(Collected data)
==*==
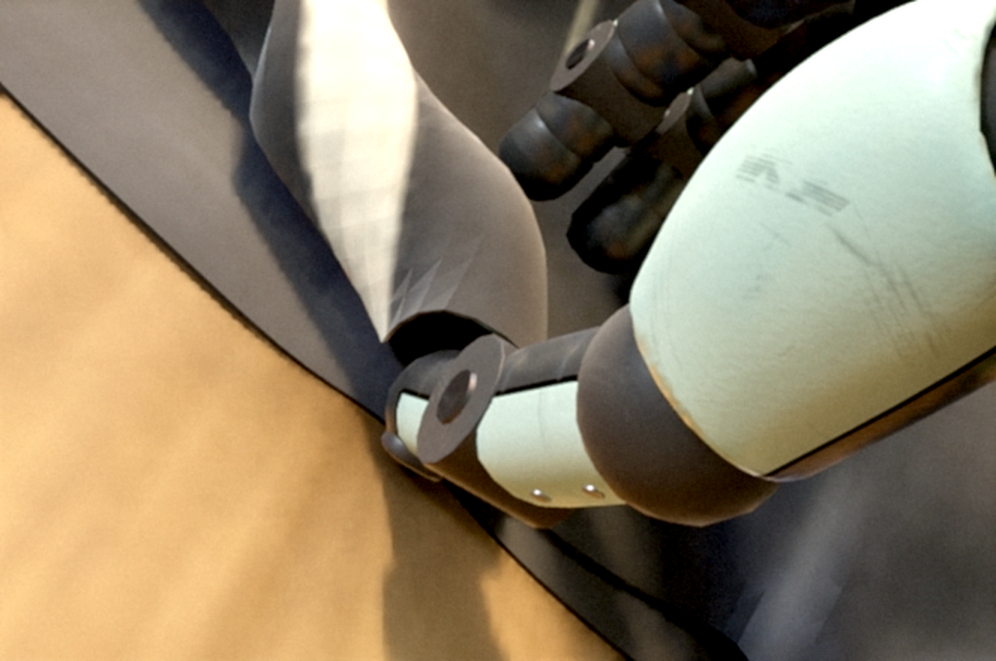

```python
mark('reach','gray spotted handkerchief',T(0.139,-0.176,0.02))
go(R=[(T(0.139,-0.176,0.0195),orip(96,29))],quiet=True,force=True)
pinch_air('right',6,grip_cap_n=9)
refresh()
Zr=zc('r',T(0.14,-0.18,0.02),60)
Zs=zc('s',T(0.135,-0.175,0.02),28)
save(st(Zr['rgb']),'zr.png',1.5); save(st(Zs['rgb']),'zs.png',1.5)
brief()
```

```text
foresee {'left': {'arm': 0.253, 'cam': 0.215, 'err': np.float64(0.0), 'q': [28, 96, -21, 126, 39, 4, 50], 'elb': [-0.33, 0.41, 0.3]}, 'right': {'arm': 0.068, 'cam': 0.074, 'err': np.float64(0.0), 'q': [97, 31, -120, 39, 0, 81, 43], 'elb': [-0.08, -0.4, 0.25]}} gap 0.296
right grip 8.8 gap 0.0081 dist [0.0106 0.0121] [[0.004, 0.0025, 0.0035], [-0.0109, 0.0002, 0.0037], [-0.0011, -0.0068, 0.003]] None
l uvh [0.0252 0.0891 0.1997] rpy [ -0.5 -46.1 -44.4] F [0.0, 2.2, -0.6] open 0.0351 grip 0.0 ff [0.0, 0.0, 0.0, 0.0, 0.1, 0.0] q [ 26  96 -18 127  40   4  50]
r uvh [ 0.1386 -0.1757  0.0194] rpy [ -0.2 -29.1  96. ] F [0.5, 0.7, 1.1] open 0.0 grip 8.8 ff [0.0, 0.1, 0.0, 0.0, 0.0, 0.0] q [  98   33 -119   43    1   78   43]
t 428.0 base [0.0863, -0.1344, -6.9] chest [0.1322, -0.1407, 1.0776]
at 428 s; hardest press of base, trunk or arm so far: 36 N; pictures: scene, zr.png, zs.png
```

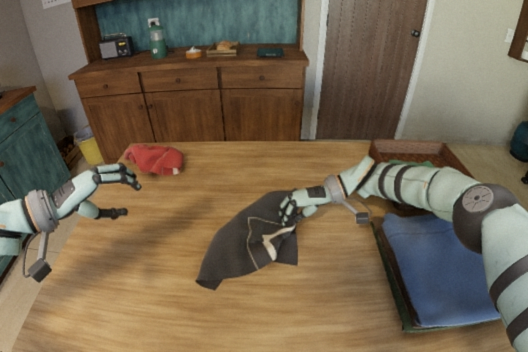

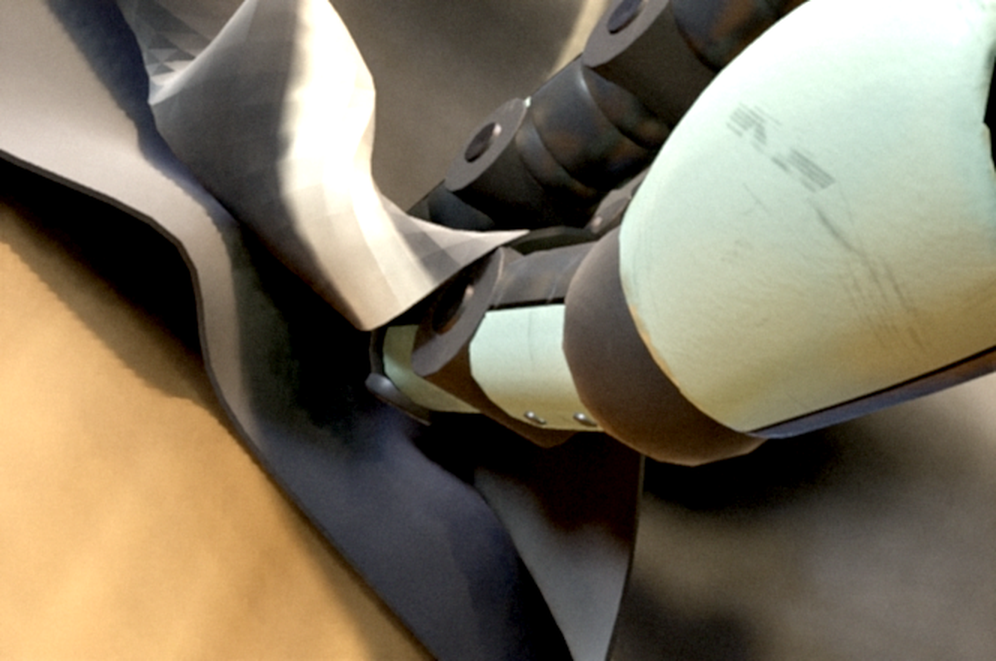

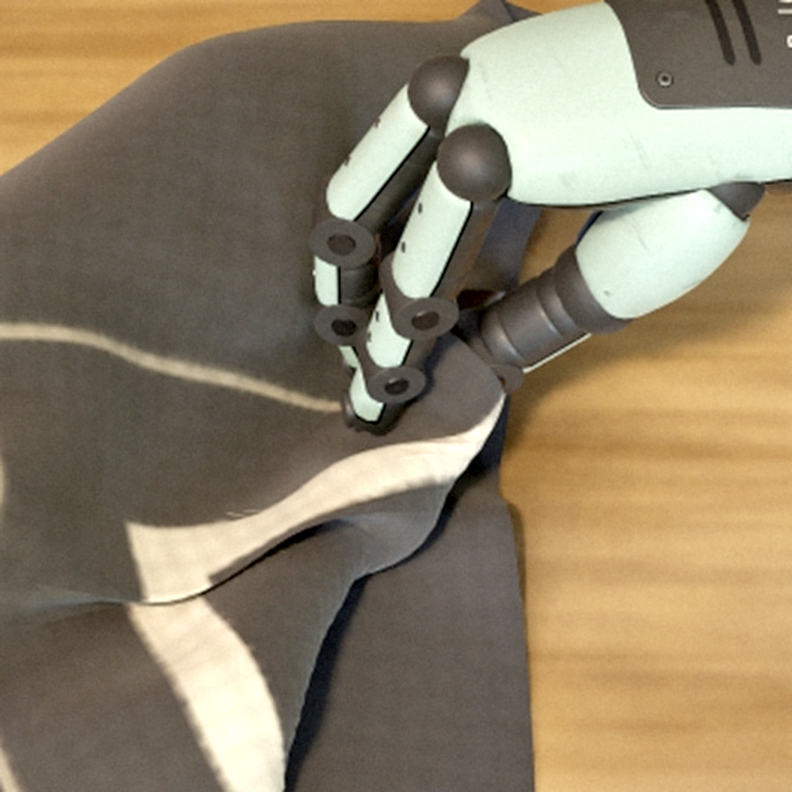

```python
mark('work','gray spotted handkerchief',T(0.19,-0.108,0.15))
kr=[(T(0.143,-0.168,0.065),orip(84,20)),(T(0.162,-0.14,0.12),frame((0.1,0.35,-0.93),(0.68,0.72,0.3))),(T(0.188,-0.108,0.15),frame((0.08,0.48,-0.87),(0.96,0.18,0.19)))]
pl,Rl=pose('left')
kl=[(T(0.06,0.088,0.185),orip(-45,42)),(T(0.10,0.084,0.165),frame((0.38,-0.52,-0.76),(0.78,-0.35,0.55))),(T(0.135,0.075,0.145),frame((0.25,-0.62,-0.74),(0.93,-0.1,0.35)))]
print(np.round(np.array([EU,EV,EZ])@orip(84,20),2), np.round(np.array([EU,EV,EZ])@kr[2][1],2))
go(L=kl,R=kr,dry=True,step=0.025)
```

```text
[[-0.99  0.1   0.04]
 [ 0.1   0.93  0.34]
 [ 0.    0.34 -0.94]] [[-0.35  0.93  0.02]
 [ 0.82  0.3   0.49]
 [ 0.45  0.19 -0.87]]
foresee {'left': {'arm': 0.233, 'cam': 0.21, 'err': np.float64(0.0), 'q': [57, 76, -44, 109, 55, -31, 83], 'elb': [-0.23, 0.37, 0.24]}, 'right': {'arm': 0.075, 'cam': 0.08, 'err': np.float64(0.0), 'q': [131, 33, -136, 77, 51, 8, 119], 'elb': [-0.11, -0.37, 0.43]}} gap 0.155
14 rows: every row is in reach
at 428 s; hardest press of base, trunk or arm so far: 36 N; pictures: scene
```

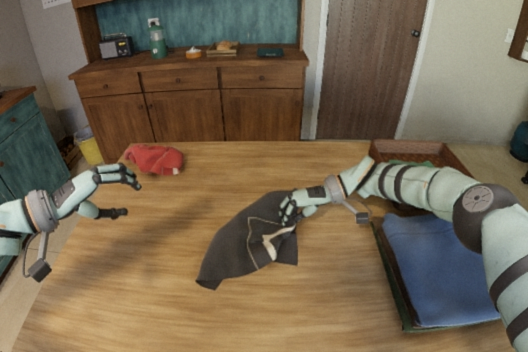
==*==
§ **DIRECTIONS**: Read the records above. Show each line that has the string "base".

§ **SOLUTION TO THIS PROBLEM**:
t 428.0 base [0.0863, -0.1344, -6.9] chest [0.1322, -0.1407, 1.0776]
at 428 s; hardest press of base, trunk or arm so far: 36 N; pictures: scene, zr.png, zs.png
at 428 s; hardest press of base, trunk or arm so far: 36 N; pictures: scene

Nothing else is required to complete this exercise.